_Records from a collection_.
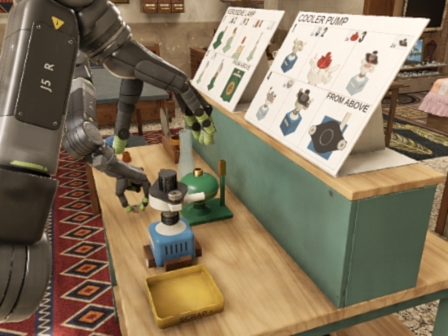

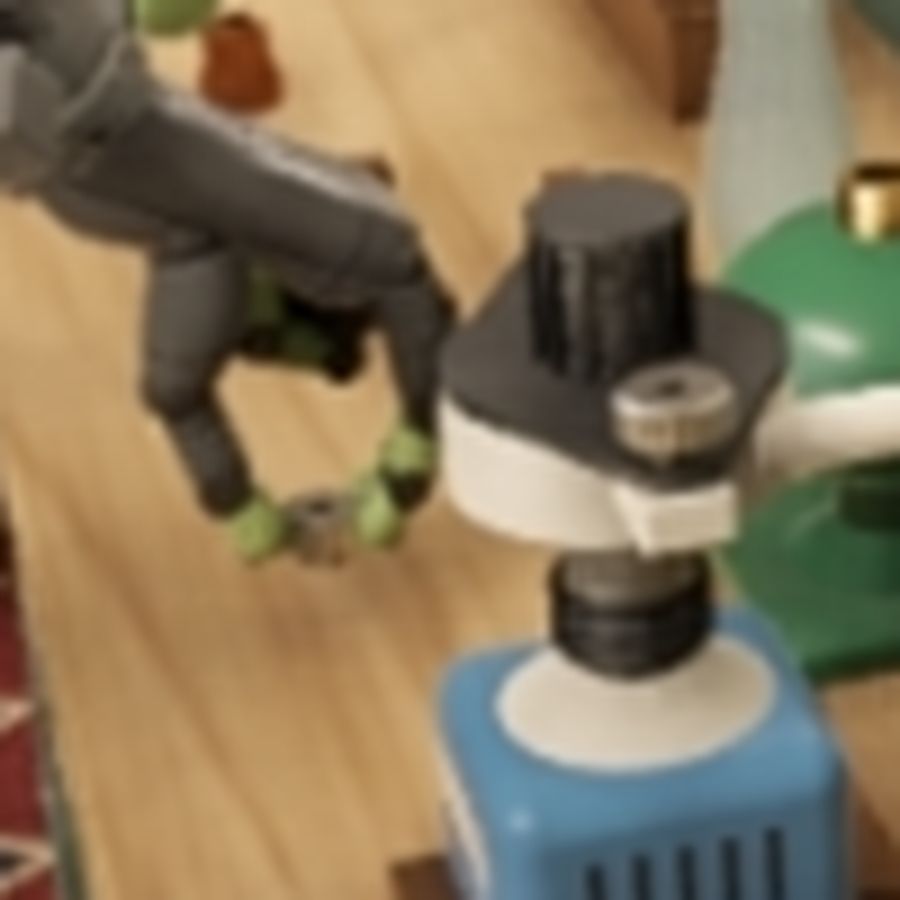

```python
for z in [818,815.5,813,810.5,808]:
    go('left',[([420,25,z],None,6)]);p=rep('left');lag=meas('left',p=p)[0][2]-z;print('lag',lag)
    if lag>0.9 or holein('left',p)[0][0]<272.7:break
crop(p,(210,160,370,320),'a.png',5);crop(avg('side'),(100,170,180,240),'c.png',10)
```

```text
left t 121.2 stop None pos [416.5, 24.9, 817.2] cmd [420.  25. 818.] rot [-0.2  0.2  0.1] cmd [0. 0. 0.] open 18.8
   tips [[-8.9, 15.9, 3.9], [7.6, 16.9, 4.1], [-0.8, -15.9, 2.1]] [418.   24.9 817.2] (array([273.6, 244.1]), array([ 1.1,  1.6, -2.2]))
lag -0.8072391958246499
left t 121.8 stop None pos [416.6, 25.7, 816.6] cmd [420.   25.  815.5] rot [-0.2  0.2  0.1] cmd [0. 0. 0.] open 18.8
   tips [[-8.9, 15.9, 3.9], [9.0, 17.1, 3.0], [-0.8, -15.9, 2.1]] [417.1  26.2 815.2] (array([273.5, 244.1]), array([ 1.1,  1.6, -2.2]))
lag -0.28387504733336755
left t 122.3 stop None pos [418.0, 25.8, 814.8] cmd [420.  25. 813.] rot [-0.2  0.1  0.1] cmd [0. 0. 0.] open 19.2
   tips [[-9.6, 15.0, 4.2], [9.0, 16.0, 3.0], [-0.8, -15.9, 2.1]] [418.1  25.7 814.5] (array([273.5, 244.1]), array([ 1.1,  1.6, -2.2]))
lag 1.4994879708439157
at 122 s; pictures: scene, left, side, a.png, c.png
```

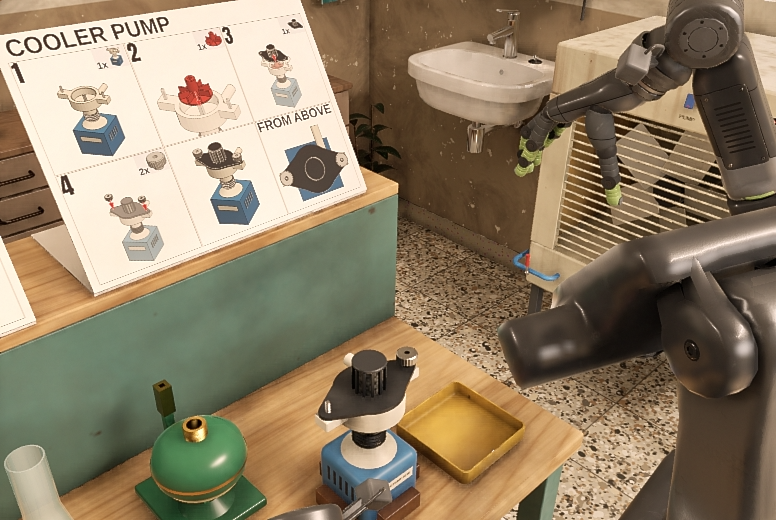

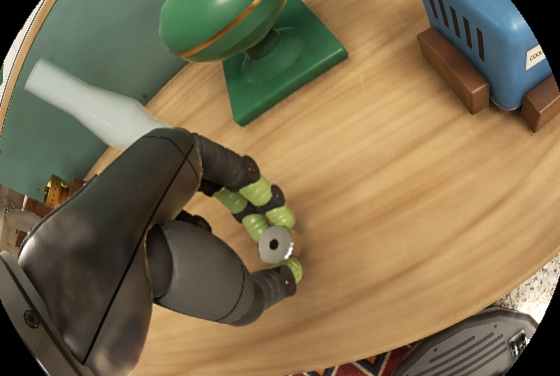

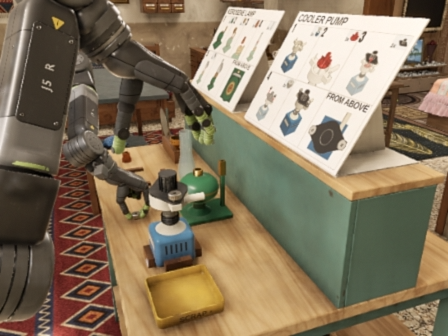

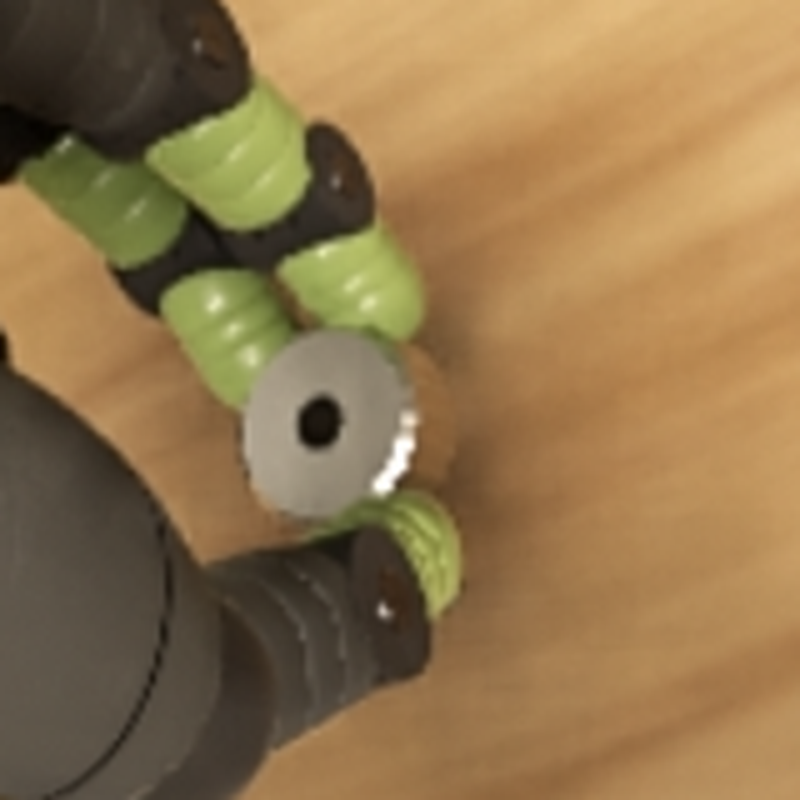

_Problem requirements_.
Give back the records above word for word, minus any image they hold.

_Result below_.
```python
for z in [818,815.5,813,810.5,808]:
    go('left',[([420,25,z],None,6)]);p=rep('left');lag=meas('left',p=p)[0][2]-z;print('lag',lag)
    if lag>0.9 or holein('left',p)[0][0]<272.7:break
crop(p,(210,160,370,320),'a.png',5);crop(avg('side'),(100,170,180,240),'c.png',10)
```

```text
left t 121.2 stop None pos [416.5, 24.9, 817.2] cmd [420.  25. 818.] rot [-0.2  0.2  0.1] cmd [0. 0. 0.] open 18.8
   tips [[-8.9, 15.9, 3.9], [7.6, 16.9, 4.1], [-0.8, -15.9, 2.1]] [418.   24.9 817.2] (array([273.6, 244.1]), array([ 1.1,  1.6, -2.2]))
lag -0.8072391958246499
left t 121.8 stop None pos [416.6, 25.7, 816.6] cmd [420.   25.  815.5] rot [-0.2  0.2  0.1] cmd [0. 0. 0.] open 18.8
   tips [[-8.9, 15.9, 3.9], [9.0, 17.1, 3.0], [-0.8, -15.9, 2.1]] [417.1  26.2 815.2] (array([273.5, 244.1]), array([ 1.1,  1.6, -2.2]))
lag -0.28387504733336755
left t 122.3 stop None pos [418.0, 25.8, 814.8] cmd [420.  25. 813.] rot [-0.2  0.1  0.1] cmd [0. 0. 0.] open 19.2
   tips [[-9.6, 15.0, 4.2], [9.0, 16.0, 3.0], [-0.8, -15.9, 2.1]] [418.1  25.7 814.5] (array([273.5, 244.1]), array([ 1.1,  1.6, -2.2]))
lag 1.4994879708439157
at 122 s; pictures: scene, left, side, a.png, c.png
```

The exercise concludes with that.